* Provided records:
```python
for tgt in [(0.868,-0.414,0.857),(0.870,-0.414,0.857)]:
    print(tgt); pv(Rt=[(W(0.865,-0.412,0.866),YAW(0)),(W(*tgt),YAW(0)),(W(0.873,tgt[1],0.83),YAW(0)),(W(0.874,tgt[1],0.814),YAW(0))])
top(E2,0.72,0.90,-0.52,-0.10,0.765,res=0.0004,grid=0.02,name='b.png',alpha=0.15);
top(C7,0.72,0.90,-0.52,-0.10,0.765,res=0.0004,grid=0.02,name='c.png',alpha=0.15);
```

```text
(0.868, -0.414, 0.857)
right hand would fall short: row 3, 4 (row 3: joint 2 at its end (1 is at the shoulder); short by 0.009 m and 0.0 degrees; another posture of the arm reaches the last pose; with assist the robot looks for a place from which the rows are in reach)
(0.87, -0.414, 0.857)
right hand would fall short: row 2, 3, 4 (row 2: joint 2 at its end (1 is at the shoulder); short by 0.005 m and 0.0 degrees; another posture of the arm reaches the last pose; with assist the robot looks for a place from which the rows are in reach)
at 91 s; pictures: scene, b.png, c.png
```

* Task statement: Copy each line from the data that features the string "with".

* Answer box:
right hand would fall short: row 3, 4 (row 3: joint 2 at its end (1 is at the shoulder); short by 0.009 m and 0.0 degrees; another posture of the arm reaches the last pose; with assist the robot looks for a place from which the rows are in reach)
right hand would fall short: row 2, 3, 4 (row 2: joint 2 at its end (1 is at the shoulder); short by 0.005 m and 0.0 degrees; another posture of the arm reaches the last pose; with assist the robot looks for a place from which the rows are in reach)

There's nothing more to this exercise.